Although more than 60 galleries from as far away as Düsseldorf and Havana exhibit their wares here, the show has a decidedly local appeal, with exhibitions of images from Burning Man, a showing from 10 photographers who worked under legendary San Francisco Art Institute teacher Minor White, and lectures by some of the most successful artists working in the region today, including aerial landscaper David Maisel, muted colorist Alec Soth, and nature enthusiast Mark Citret.

Other highlights are Harold Chapman's Beats à Paris and Billboards, print collections that document the rough-and-tumble Parisian years of writers such as William Burroughs, Lawrence Ferlinghetti, and Allen Ginsberg, and a lecture by renowned lensman Joel-Peter Witkin, whose nightmarish tableaux of battered bodies are as hard to look away from as a car accident.
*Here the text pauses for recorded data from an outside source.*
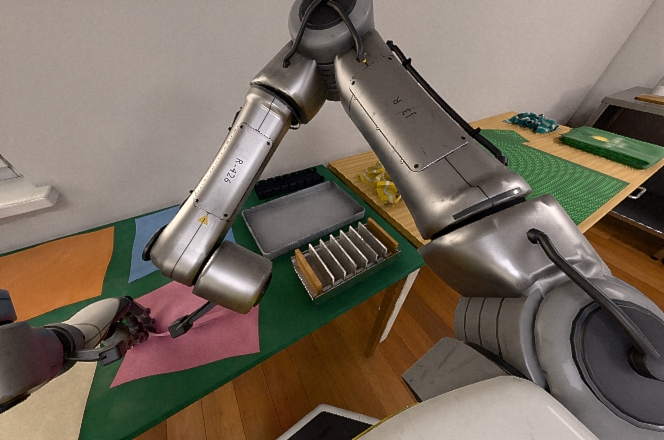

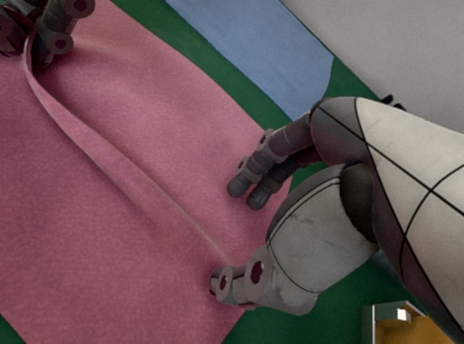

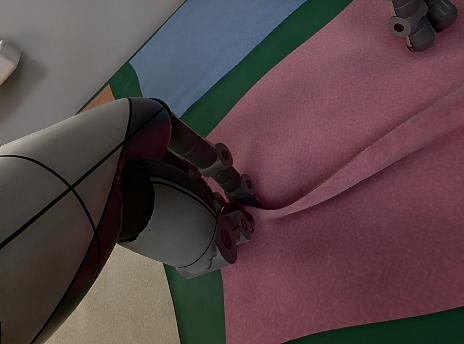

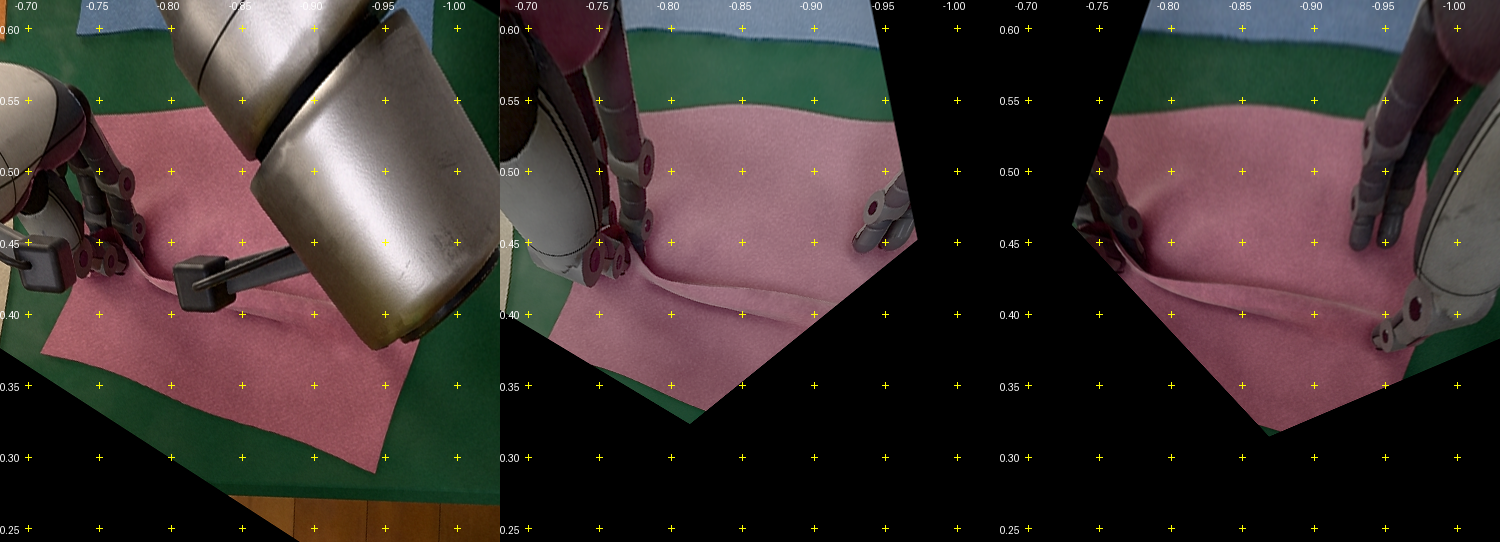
Visitors can also browse prints by the likes of Diane Arbus, Walker Evans, Man Ray, and a staggering list of other names that could have come right out of a photography textbook. And if you happen to win the lottery, there are pricey but momentous seminars on collecting as well as an opening night reception benefiting the Fort Mason Center Historic Preservation Fund.

Of course, you don't have to take any of the photos home to enjoy them. You only have to open your eyes -- and your mind. "Such a state of mind is not unlike a sheet of film itself," Minor White once said, "seemingly inert, yet so sensitive that a fraction of a second's exposure conceives a life in it." We get the picture.